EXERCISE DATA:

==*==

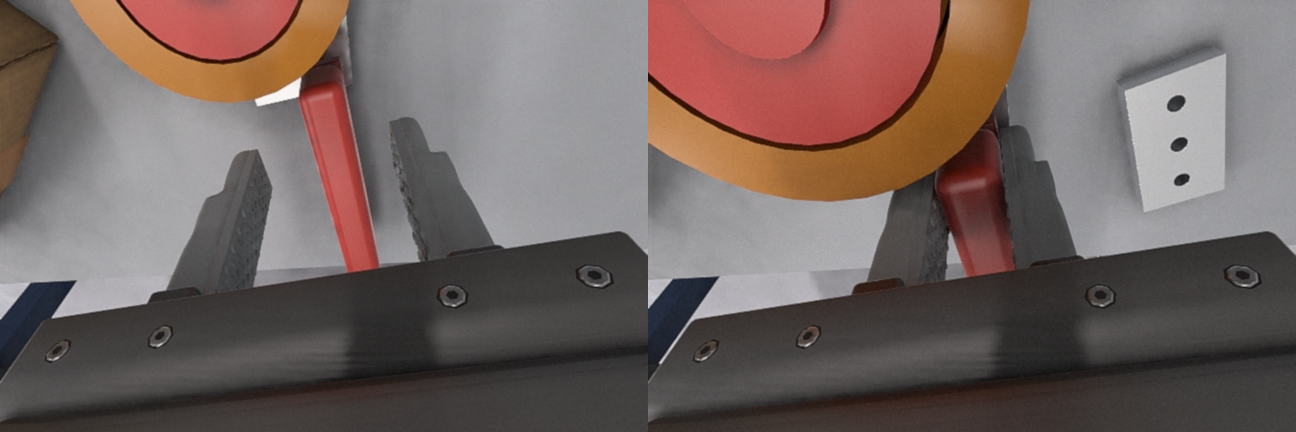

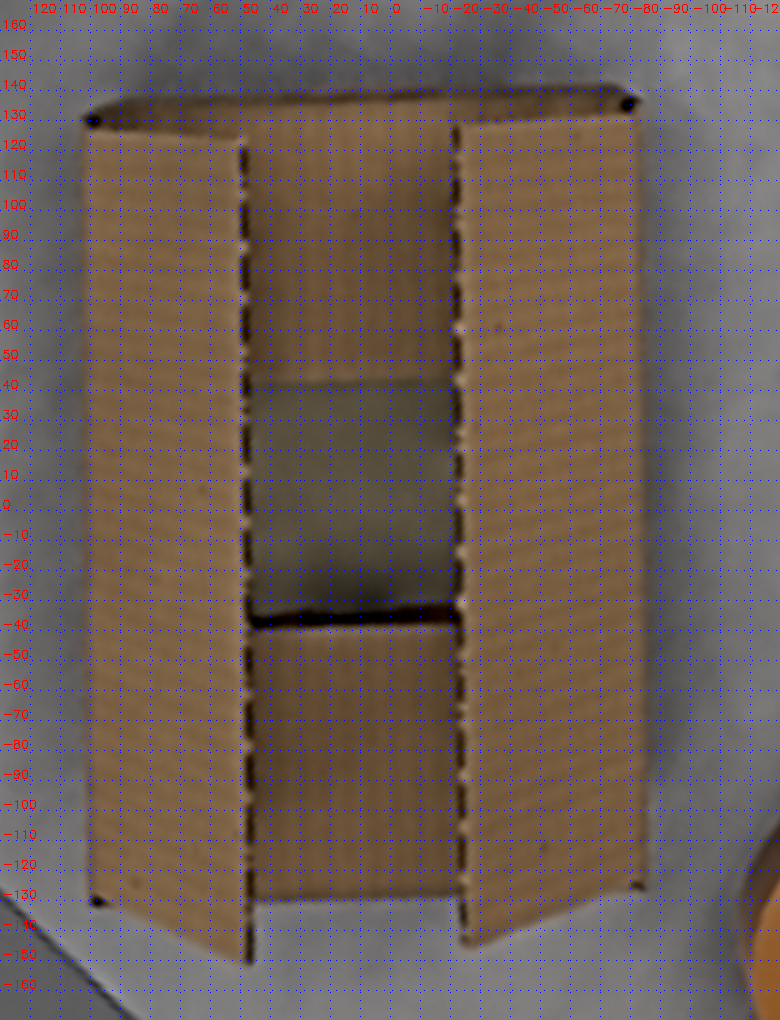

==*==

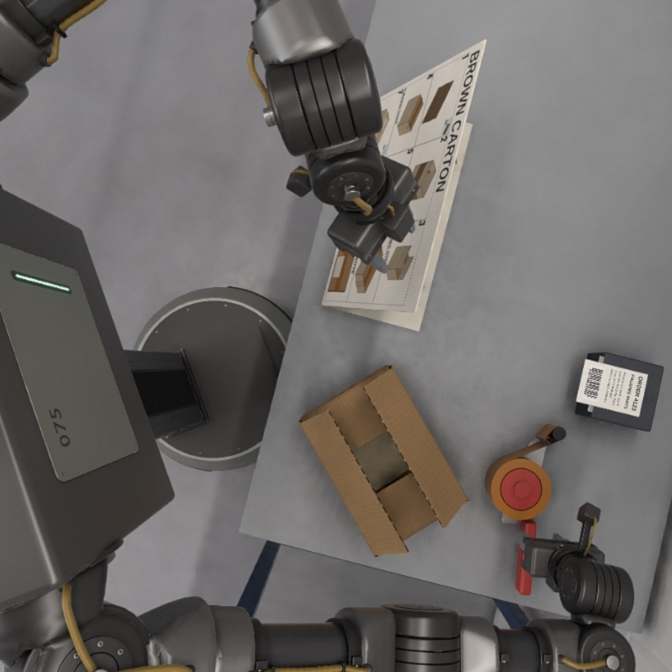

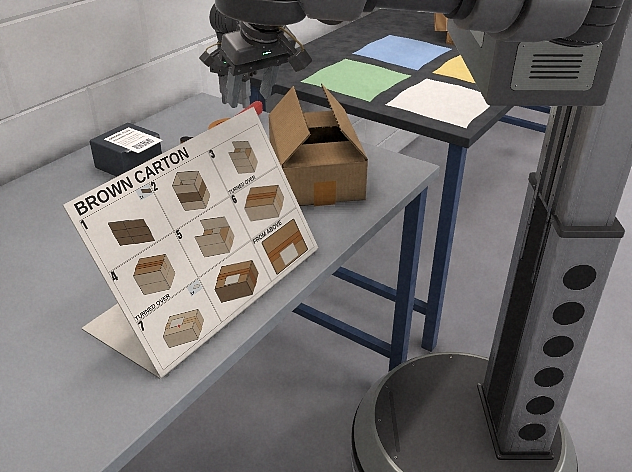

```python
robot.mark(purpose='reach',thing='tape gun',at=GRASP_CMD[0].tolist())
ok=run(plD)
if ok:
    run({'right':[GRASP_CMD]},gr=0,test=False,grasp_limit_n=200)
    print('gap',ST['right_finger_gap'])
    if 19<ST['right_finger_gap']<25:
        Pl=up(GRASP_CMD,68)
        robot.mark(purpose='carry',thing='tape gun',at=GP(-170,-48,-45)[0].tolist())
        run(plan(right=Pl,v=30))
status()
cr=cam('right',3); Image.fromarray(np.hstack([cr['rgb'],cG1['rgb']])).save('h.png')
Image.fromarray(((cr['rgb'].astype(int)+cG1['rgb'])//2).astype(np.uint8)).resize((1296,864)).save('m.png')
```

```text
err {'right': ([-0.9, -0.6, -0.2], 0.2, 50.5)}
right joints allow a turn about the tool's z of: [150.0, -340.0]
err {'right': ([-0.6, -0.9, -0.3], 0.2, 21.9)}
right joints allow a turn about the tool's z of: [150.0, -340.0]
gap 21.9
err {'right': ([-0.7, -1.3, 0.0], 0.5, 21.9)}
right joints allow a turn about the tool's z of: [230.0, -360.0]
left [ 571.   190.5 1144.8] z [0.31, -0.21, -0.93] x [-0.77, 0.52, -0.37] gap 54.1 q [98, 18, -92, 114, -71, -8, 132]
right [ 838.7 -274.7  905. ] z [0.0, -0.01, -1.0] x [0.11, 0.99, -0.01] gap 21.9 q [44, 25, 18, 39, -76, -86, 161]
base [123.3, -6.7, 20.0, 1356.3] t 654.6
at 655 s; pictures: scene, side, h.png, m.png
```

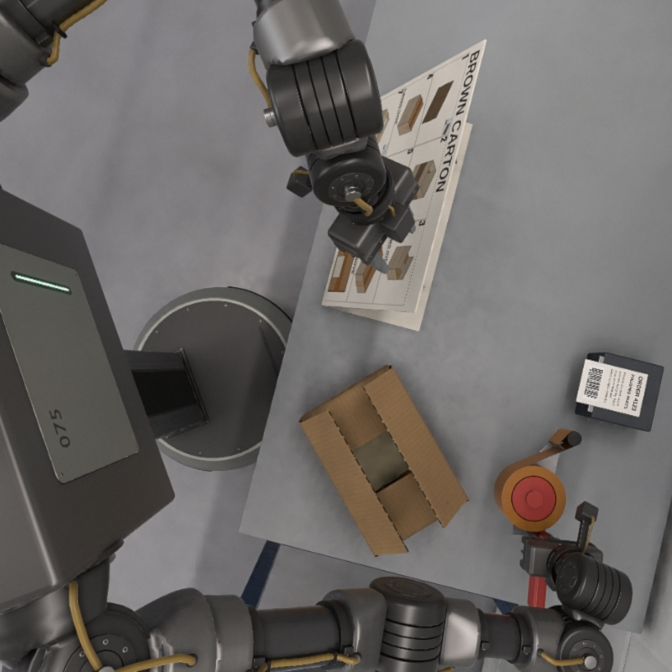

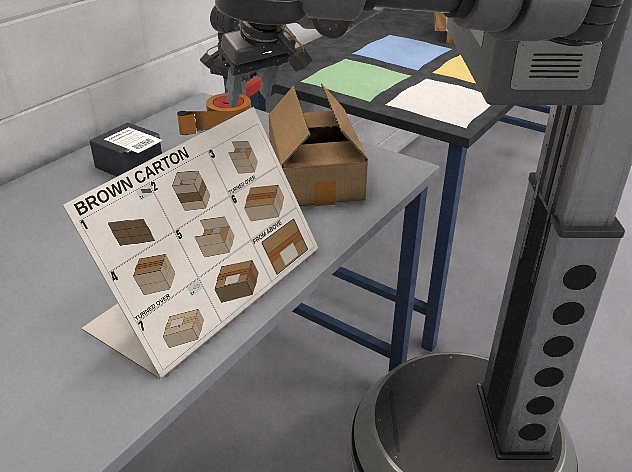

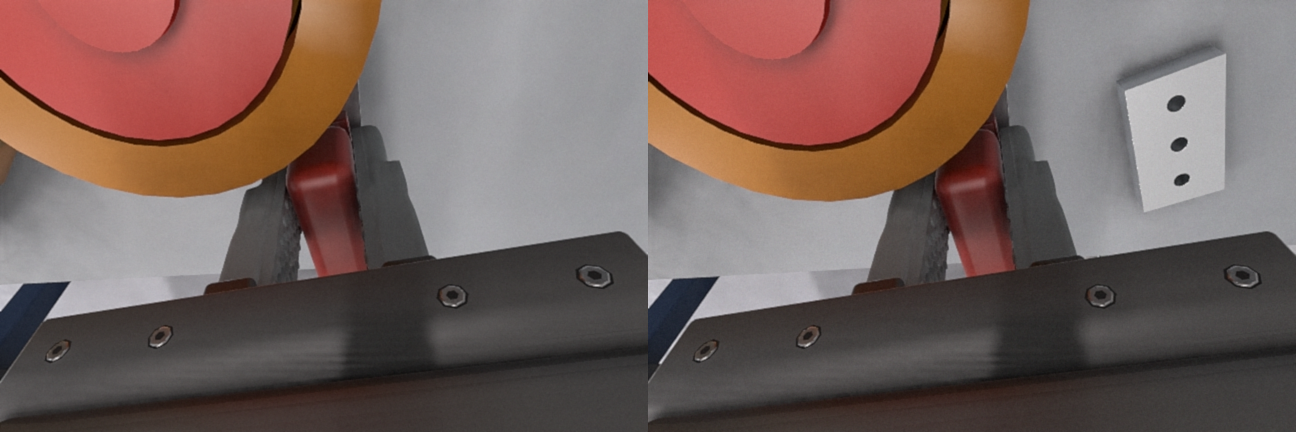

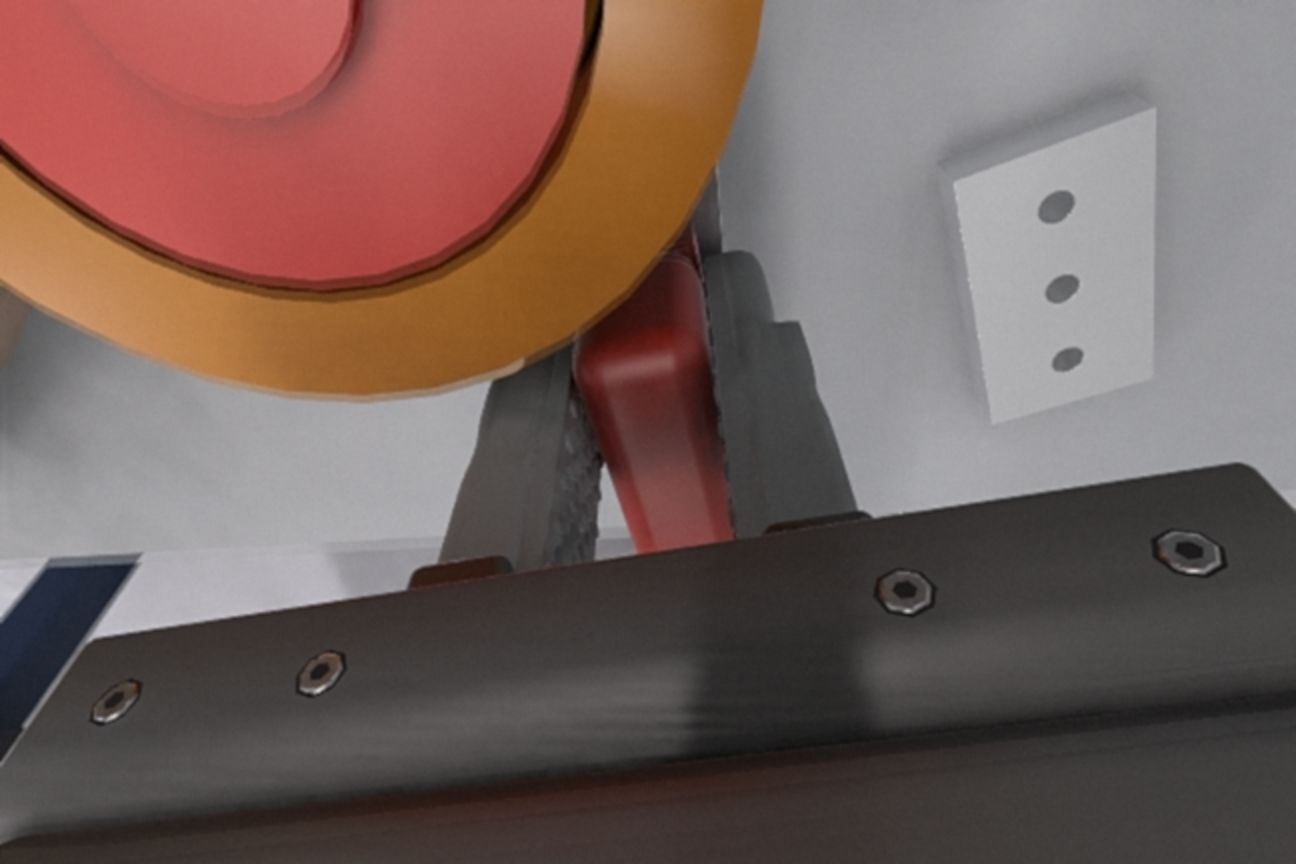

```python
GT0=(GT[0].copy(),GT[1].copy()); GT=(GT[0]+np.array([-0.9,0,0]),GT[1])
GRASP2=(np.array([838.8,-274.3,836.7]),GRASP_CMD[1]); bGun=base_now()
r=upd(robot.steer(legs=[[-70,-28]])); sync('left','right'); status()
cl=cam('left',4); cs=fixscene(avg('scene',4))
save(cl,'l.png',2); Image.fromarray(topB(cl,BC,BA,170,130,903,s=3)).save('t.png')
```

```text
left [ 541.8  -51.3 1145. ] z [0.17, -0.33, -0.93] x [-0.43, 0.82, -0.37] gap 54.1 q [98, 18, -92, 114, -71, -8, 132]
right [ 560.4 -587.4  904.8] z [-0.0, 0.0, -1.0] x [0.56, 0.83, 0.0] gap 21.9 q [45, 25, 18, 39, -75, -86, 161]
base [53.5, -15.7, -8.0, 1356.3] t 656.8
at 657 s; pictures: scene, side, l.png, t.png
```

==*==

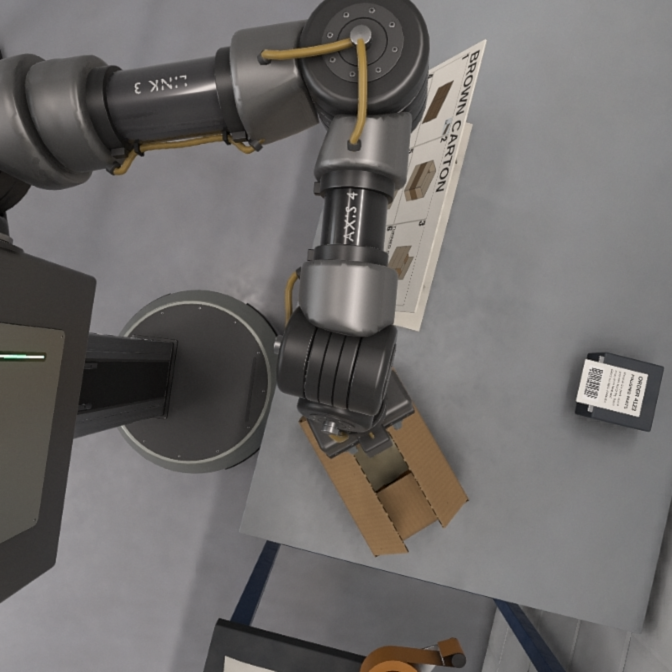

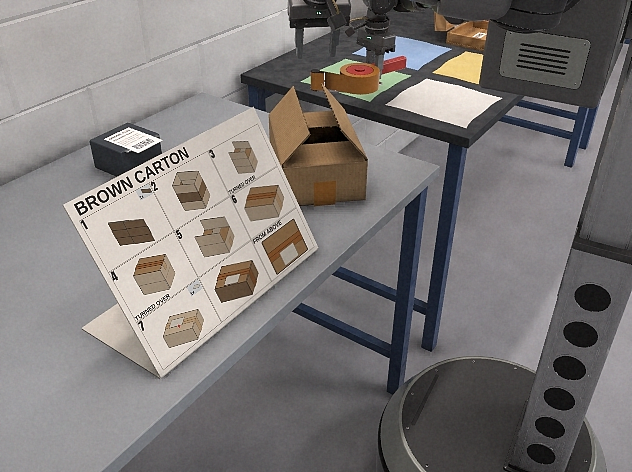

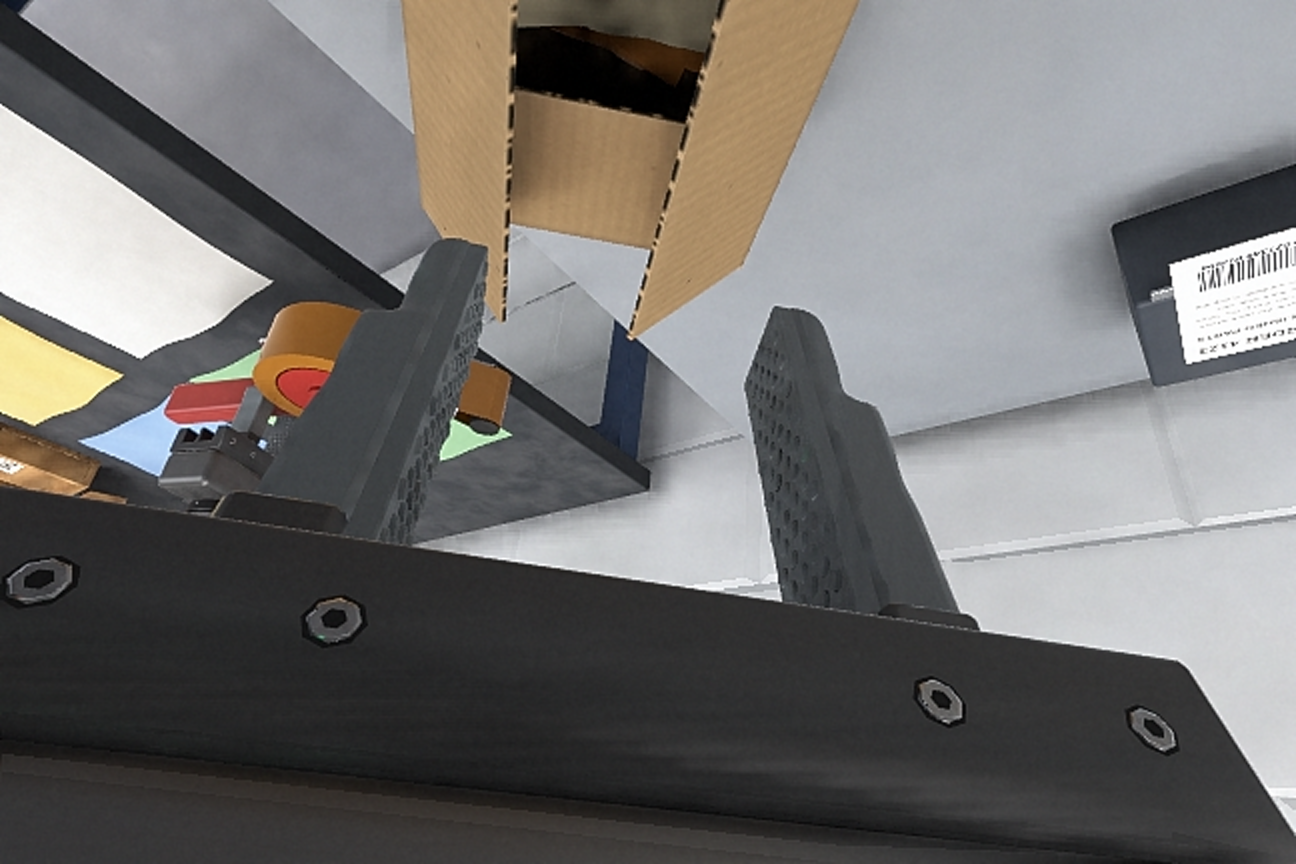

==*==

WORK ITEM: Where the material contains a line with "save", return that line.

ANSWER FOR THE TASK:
cr=cam('right',3); Image.fromarray(np.hstack([cr['rgb'],cG1['rgb']])).save('h.png')
Image.fromarray(((cr['rgb'].astype(int)+cG1['rgb'])//2).astype(np.uint8)).resize((1296,864)).save('m.png')
save(cl,'l.png',2); Image.fromarray(topB(cl,BC,BA,170,130,903,s=3)).save('t.png')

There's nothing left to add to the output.